Salvando las distancias, y obviando fondos monetarios o depósitos, el alto riesgo es el mismo que el de que cualquier producto financiero. ¿Tenía más peligro un CFD sobre el DAX o las (difuntas) acciones del Banco Popular? Trabajando en banca comercial, me di cuenta de que clientes con todo su patrimonio invertido en un único valor se autodenominaban “conservadores” porque “a largo plazo todo sube” y ya no digamos nada si la cotizada en cuestión repartía dividendos. Las acciones son entendidas por el grueso de la sociedad como algo “seguro” o “conservador”, pero sin una adecuada diversificación ni sólidos conocimientos desde el punto de vista del análisis cualitativo, cuantitativo y de valoración de una compañía, el riesgo de una acción al contado puede ser el mismo que el de un producto derivado.

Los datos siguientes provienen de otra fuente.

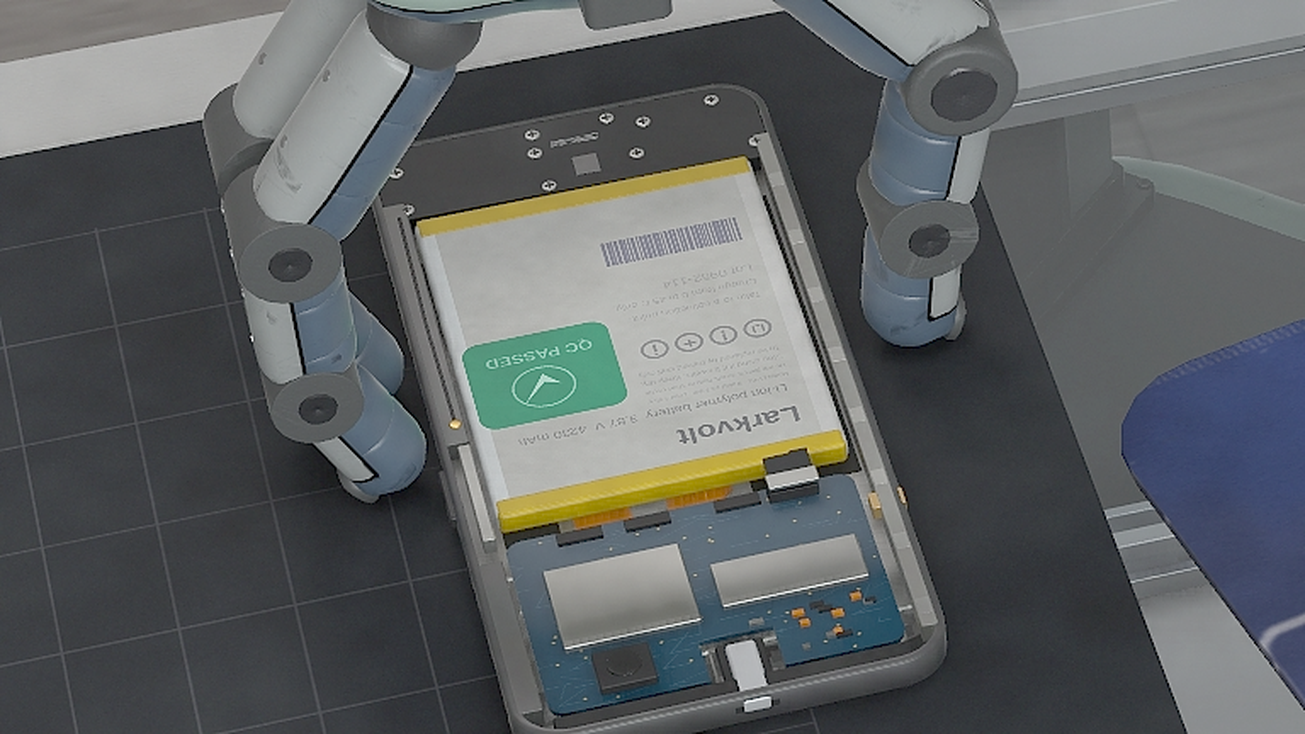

Pero ya lo sorprendente es considerar un factor de riesgo la alta volatilidad de estos productos. La volatilidad es a los mercados financieros lo que la nieve al invierno. Un CFD es más o menos volátil en función del subyacente al que replica. La culpa de que el IBEX 35 se deje más de un 2 % en una sesión como consecuencia de ser un índice bancarizado que sufre en un entorno de tipos cero no la tiene ningún CFD. El CFD recogerá ese movimiento del cual podrá aprovecharse un inversor minorista, igual que lo haría con un futuro, una opción, un ETF o un fondo indexado referenciado al selectivo español.

Un año después de la entrada en vigor de estas medidas, las conclusiones a las que llego son las siguientes:

  • El cliente que operaba en CFDs con un broker serio y regulado sigue haciéndolo, teniendo que adaptar su operativa a los nuevos márgenes requeridos por la ESMA.
     
  • El cliente que cumple los requisitos para ser profesional ha conseguido saltarse las restricciones. No obstante, ESMA ya ha advertido de que podrían hacerse auditorías para verificar que un cliente ostenta realmente el estatus de profesional y no se trata de una decisión tomada a la ligera por el broker para retener al cliente que sigue exigiendo altos apalancamientos.
     
  • El cliente acostumbrado a un elevado nivel de apalancamiento y que no cumple los requisitos para ser profesional ha migrado a brokers fuera de la ESMA, generalmente australianos. La ASIC se ha puesto seria y va a acabar limitando los apalancamientos, así que algunos brokers australianos han comenzado a moverse a paraísos fiscales con una regulación muy laxa para seguir reteniendo a esos clientes (como San Vicente o las Granadinas).
     
  • Derivado de ese último punto, la persecución de apalancamientos fuera de la ESMA, olvidando completamente la importancia de la parte regulatoria de una empresa de servicios de inversión, ha llevado a muchos inversores a caer en las manos de chiringuitos financieros.

Sinceramente, salvo alguna excepción puntual, creo que no existen productos financieros buenos o malos. Hay un producto para cada perfil inversor y horizonte temporal e incluso es legítimo combinar estrategias de largo plazo (con productos como fondos de inversión, acciones o ETFs) con la toma de decisiones tácticas o de cobertura de riesgos (caídas en los mercados o tipo de cambio) con productos derivados, ya sean CFDs, futuros u opciones financieras.